Des médecins qui défendent la vape
Le professeur Antoine Flahault, en 2024, a plaidé publiquement en faveur de la cigarette électronique en partageant notamment son avissur la plateforme X. Dans une série de 7 posts intitulée « Tabac contre vape : une guerre sans merci, entre moralisme, puritanisme et conflits d’intérêts. », il affiche son soutien à la cigarette électronique comme solution de sevrage tabagique. Pour lui, la vape est un moindre mal à côté du tabac, qui reste en vente libre en France. On peut citer ses propos très clairs : « La cigarette tue un utilisateur sur deux selon l’OMS. Il n’y a pas de produit sur le marché utilisé selon les préconisations de son fabricant aussi dangereux que la cigarette. »

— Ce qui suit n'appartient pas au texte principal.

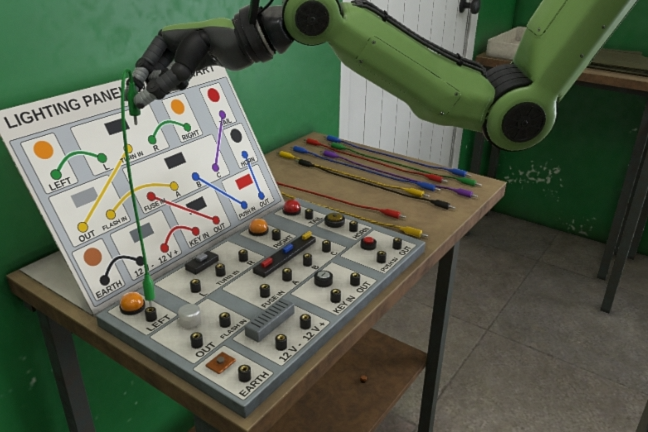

On peut citer également le professeur Bertrand Dautzenberg, pneumologue et tabacologue, qui défend l’idée suivante : tant qu’une personne fume du tabac, le passage complet à la cigarette électronique peut représenter un bénéfice important pour sa santé. Il a ainsi dit au média Le Monde : « Le rapport bénéfice-risque est colossal, la vape contient beaucoup moins d’aldéhydes que la cigarette. Tant qu’il y aura des fumeurs, il faut favoriser la vape. »
Lors d’une émission télévisée, le médecin Michel Cymes a eu également un avis positif sur la vape : « Le vapotage, maintenant on a assez de recul pour savoir que c’est une bonne aide au sevrage tabagique. Ça permet à des gens qui ne peuvent pas arrêter de fumer brutalement pour des raisons psychologiques ou d’addiction physique. Ils ne peuvent pas tout lâcher d’un coup, notamment le geste lui-même. »

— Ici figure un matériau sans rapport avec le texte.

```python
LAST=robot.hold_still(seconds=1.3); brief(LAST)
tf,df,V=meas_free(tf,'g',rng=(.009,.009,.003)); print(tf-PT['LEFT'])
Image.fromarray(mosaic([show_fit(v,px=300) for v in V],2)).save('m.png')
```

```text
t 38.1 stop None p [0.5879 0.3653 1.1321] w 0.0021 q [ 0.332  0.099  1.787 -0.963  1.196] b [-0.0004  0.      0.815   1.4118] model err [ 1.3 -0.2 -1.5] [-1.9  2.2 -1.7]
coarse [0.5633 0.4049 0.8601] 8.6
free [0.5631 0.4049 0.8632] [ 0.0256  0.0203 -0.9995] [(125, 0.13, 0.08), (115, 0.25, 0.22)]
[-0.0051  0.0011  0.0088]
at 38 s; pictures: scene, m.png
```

Des médecins qui alertent sur les risques de la cigarette électronique
Les médecins qui évaluent positivement la cigarette électronique insistent toujours sur plusieurs conditions : elle doit viser le remplacement total du tabac fumé et ne doit pas être présentée comme un accessoire sans danger. Et surtout : elle n’a pas vocation à être banalisée auprès des jeunes.
L’OMS rappelle que les cigarettes électroniques exposent à la nicotine et à d’autres substances toxiques qui peuvent être nocives pour la santé, notamment pour celle des enfants à naître dans le cadre des femmes enceintes qui vapotent. Pour l’OMS : « Les produits du tabac et les inhalateurs électroniques de nicotine présentent tous deux des risques pour la santé. L’approche la plus sûre consiste à n’utiliser ni l’un ni l’autre. […] La toxicité n’est pas le seul facteur à prendre en compte dans l’examen du risque, […] En effet, d’autres facteurs peuvent intervenir, tels que le risque d’abus ou de manipulation du produit, l’utilisation par des enfants et des adolescents qui, autrement, n’auraient pas consommé de cigarettes ».

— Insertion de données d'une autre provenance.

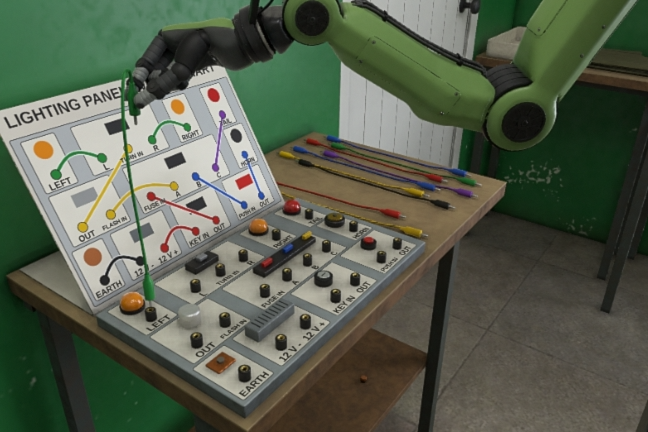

Les avis des médecins sur la cigarette électronique sont nuancés. Dans l’ensemble, beaucoup de professionnels de santé considèrent qu’elle n’est pas un produit anodin, mais qu’elle peut représenter une option moins nocive que la cigarette classique pour un fumeur adulte qui cherche à arrêter le tabac. La différence essentielle mise en avant par les médecins repose sur l’absence de combustion : avec une cigarette classique, c’est la fumée issue de la combustion du tabac qui expose à de très nombreuses substances toxiques. Avec la cigarette électronique, l’aérosol émis est généralement jugé moins nocif que la fumée du tabac, mais pas sans risque.